Кант отрицает как эпикурейцев, так и стоиков. Эпикурейцам отказано по той причине, что они не признают ничего кроме счастья, стоики, напротив, считают что добродетель уже сама по себе содержит счастье. Кант аргументирует следующим образом: счастье и мораль есть две бессмертные категории, между которыми не может быть никакой каузальной связи. Практический разум нуждается в целостном объекте, и, чтобы удовлетворить эту нужду, мораль и счастье соединяются не только через синтез, но через более конкретный, нормативный (но не каузальный) синтетический закон. Этот закон даётся человеку через мораль и утверждает, что счастье следует рассматривать в пропорции к моральной ценности.
В своей первой «Критике» Кант утверждает, что «царственные идеи морали конечно заслуживают одобрения и признательности, но ни в коем случае не являются основанием для принятия решения или осуществления». Позднее Кант приходит, однако, к заключению, что практический разум сам по себе в состоянии мотивировать нас. Моральное суждение зависит от способности морали связываться некоторым образом с нашей волей, на основе этой связи у человека возникает надежда на вознаграждение, если он подчиняется моральному закону, в противном случае он может страшиться наказания. Благодаря этой связи «моральная система, таким образом, неразрывна от системы счастья». Наивысшее добро представлено у Канта как объект надежды: то, что рационально оправдано перед «царственными идеями» морали, может быть принято как основание.
По сравнению с более поздними размышлениями на тему наивысшего добра аргументация Канта, изложенная в его первой «Критике», оценивается в меньшей степени. В своих поздних размышлениях Кант приходит к выводу, что мы не нуждаемся в надежде на счастье для того, чтобы принять решение действовать согласно марали. Напротив, такая мотивация оценивается Кантом как неподходящая нашей моральной обязанности. Обязанности существуют не для того, чтобы следовать им, – они должны быть приняты ради их собственной ценности. Таким образом мотивирующая сила самого практического разума может и должна использовать «царственные идеи морали» как основание для их собственного определения и осуществления.

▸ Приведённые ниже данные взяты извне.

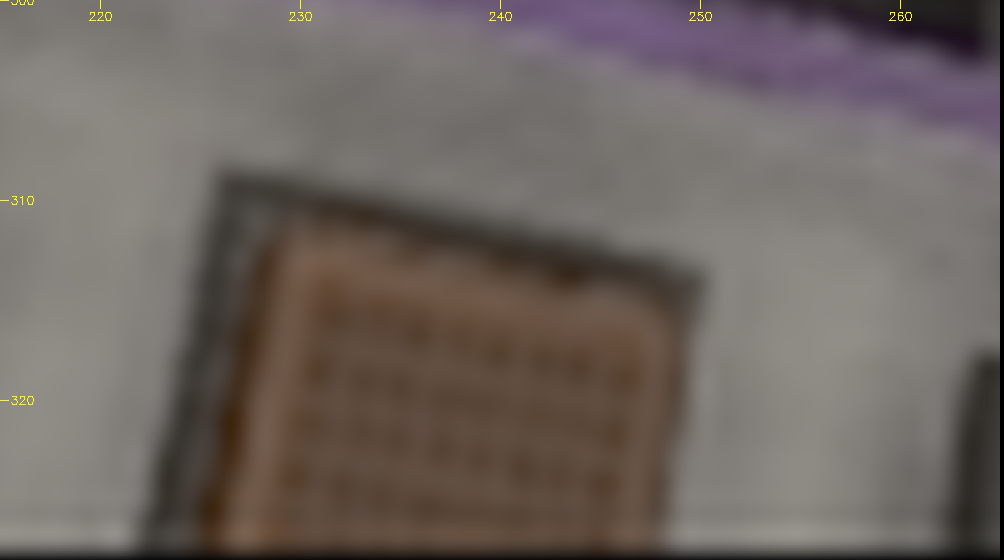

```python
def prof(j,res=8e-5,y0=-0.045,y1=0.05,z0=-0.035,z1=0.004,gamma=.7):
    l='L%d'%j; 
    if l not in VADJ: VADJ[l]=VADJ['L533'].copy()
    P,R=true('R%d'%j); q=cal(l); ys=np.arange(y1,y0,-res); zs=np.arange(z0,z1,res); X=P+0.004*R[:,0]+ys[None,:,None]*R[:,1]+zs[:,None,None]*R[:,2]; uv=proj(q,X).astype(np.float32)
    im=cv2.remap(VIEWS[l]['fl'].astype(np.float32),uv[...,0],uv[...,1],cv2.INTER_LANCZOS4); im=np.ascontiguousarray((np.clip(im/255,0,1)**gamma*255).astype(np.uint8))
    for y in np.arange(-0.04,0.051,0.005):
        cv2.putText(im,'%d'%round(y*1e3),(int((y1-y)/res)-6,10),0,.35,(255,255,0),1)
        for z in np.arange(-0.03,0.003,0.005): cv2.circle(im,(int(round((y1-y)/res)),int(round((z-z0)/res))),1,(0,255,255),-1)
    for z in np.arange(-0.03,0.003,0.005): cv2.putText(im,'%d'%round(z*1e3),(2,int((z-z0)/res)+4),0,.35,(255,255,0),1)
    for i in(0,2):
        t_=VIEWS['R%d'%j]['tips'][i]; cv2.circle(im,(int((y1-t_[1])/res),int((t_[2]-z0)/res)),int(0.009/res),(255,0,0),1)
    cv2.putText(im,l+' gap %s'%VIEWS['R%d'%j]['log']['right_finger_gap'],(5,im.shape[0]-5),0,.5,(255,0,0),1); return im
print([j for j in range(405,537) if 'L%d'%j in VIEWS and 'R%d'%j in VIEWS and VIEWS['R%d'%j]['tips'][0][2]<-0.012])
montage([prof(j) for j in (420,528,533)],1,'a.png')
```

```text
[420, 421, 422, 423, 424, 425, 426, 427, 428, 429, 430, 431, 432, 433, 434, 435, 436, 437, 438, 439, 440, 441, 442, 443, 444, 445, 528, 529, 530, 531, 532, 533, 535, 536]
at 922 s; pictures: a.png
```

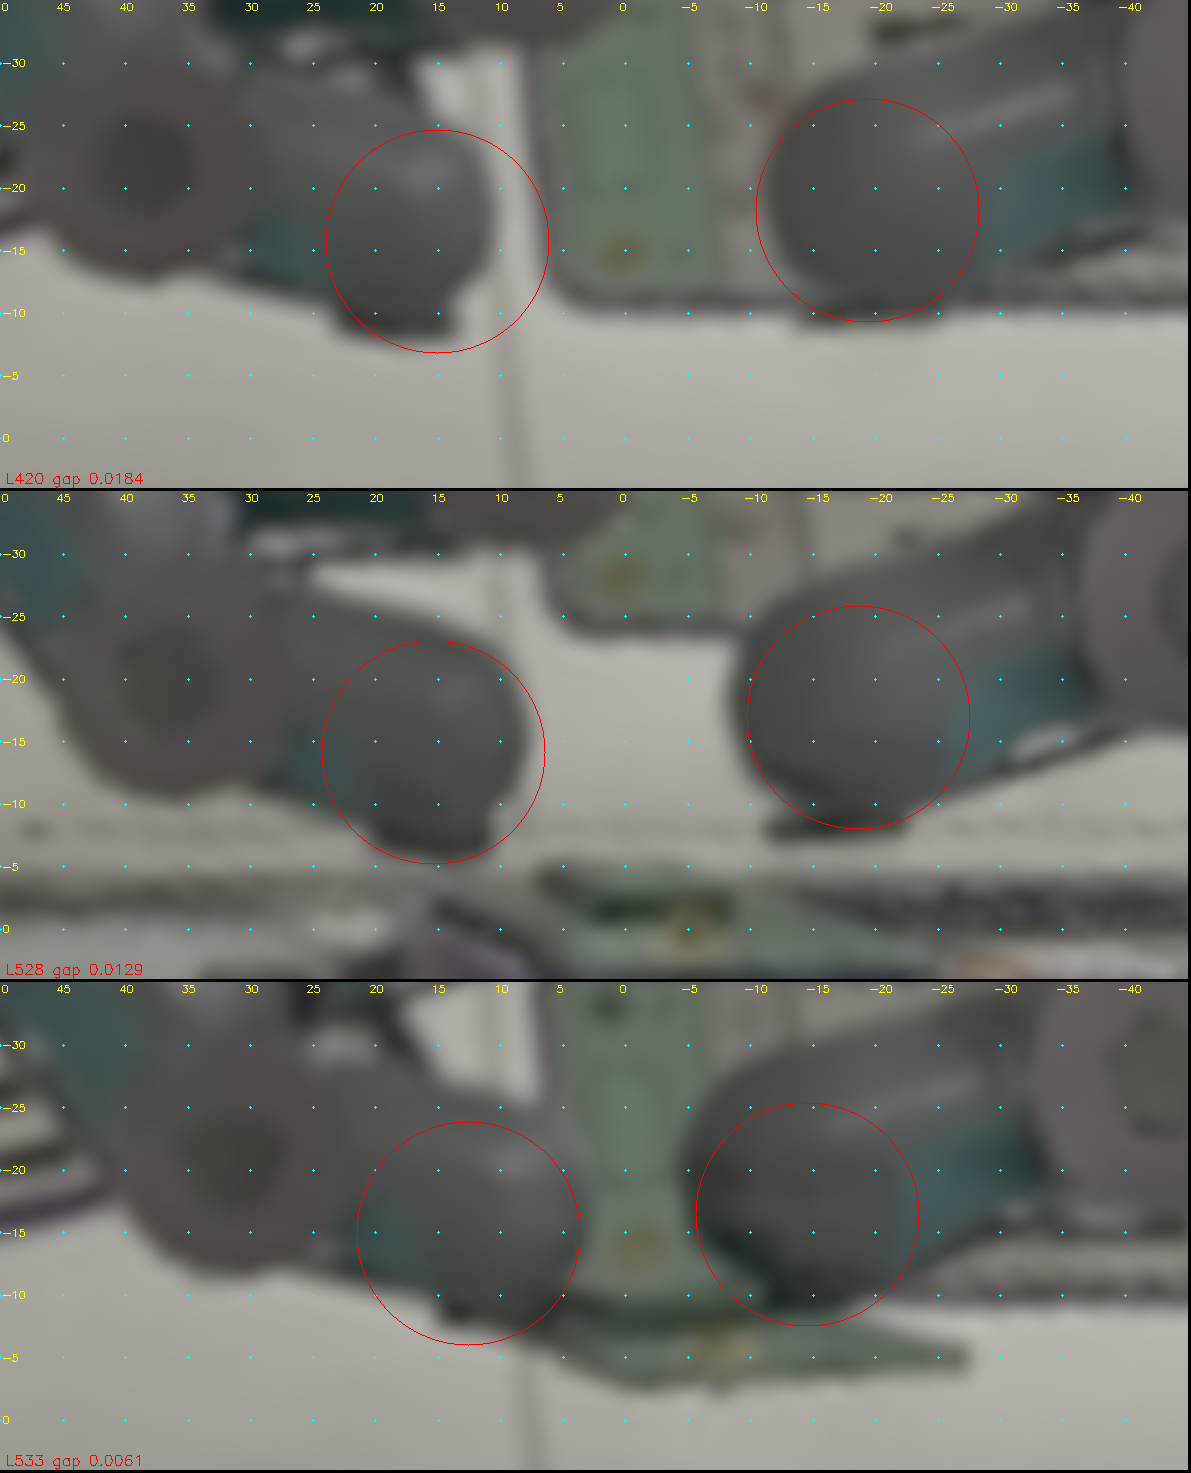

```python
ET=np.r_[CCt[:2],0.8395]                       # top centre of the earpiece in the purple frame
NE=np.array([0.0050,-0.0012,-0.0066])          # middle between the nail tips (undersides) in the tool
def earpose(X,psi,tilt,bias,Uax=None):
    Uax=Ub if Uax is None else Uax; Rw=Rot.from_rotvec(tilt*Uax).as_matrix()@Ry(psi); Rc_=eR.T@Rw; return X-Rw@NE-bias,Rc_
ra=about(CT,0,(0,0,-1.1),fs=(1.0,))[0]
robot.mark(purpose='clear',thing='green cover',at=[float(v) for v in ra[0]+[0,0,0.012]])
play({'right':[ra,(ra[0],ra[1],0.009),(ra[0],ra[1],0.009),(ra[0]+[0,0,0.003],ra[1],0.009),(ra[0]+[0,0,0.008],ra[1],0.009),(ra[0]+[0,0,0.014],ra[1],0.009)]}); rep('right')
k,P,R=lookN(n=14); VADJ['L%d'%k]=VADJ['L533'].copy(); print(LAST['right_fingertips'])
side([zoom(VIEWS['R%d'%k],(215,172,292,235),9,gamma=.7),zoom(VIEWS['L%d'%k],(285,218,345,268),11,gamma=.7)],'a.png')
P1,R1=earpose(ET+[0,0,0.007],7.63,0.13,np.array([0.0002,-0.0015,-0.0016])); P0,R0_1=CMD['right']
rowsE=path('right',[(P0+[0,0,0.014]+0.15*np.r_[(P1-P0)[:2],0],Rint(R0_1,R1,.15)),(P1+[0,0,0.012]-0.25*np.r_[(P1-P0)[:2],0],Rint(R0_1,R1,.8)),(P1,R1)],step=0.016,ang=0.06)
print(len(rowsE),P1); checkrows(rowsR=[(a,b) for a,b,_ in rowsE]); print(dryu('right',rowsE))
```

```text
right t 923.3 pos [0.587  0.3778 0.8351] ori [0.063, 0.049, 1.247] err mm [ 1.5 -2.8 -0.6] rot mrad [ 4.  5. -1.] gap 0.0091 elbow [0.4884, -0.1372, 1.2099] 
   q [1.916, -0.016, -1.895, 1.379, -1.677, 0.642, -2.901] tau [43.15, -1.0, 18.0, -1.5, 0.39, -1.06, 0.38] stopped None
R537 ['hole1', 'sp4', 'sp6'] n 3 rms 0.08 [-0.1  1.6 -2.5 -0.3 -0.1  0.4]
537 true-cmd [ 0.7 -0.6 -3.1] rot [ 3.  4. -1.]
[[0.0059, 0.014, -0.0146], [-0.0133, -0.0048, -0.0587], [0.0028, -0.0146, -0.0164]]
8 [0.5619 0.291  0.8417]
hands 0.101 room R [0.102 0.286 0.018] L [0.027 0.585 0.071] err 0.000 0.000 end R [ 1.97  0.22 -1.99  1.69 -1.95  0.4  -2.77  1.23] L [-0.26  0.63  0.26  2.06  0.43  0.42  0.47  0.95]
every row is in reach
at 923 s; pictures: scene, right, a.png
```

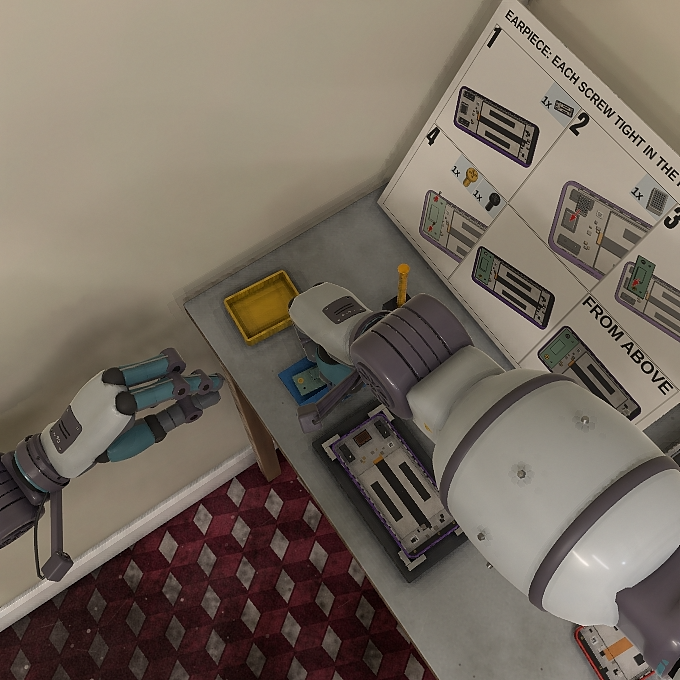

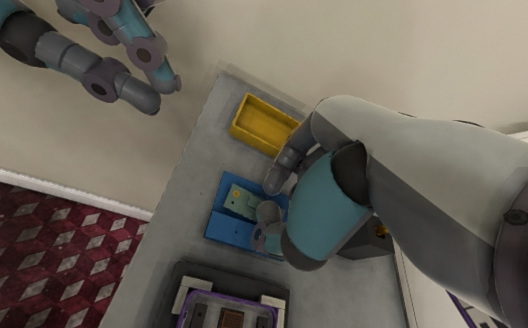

Между тем, Кант не отказывается полностью от обязанности перед наивысшим добром. Он использует это понятие в иной роли, которую описывает в «Критике практического разума» (Kritik der praktischen Vernunft, 1788). Как и в первой «Критике», посвящённой способности разума принимать теоретические выводы, эта работа также содержит трансцендентную диалектику, где Кант исследует поиск практического разума в области «абсолютной тоталитарности основ того, что уже предоставлено». Кант считает необходимым поставить вопрос над тем, почему мы оправданы при признании безусловных основ практического разума, но не теоретического разума.
Аргументация первой «Критики» в доказательство наивысшего добра коренится в нашей нужде найти мотивацию для морального поведения. Однако в своей второй «Критике» эта аргументация принимает иной характер: разговор больше не идёт о нашей человеческой нужде в мотивации, – скорее, власть самого морального закона находится в зависимости от наивысшего добра. В отличие от первой «Критики», где наивысшее добро представлено как идеал, во второй «Критике» мы видим, что аргументация Канта основывается на наивысшем добре как обязанности. Наша обязанность устанавливать наивысшее добро «неразрывно связана с моральным законом» и как таковая, следуя логике ««следует» означает «могу»», – «следует» за наивысшим добром, которого обязанность требует, предполагая, что наивысшее добро как идеал возможно.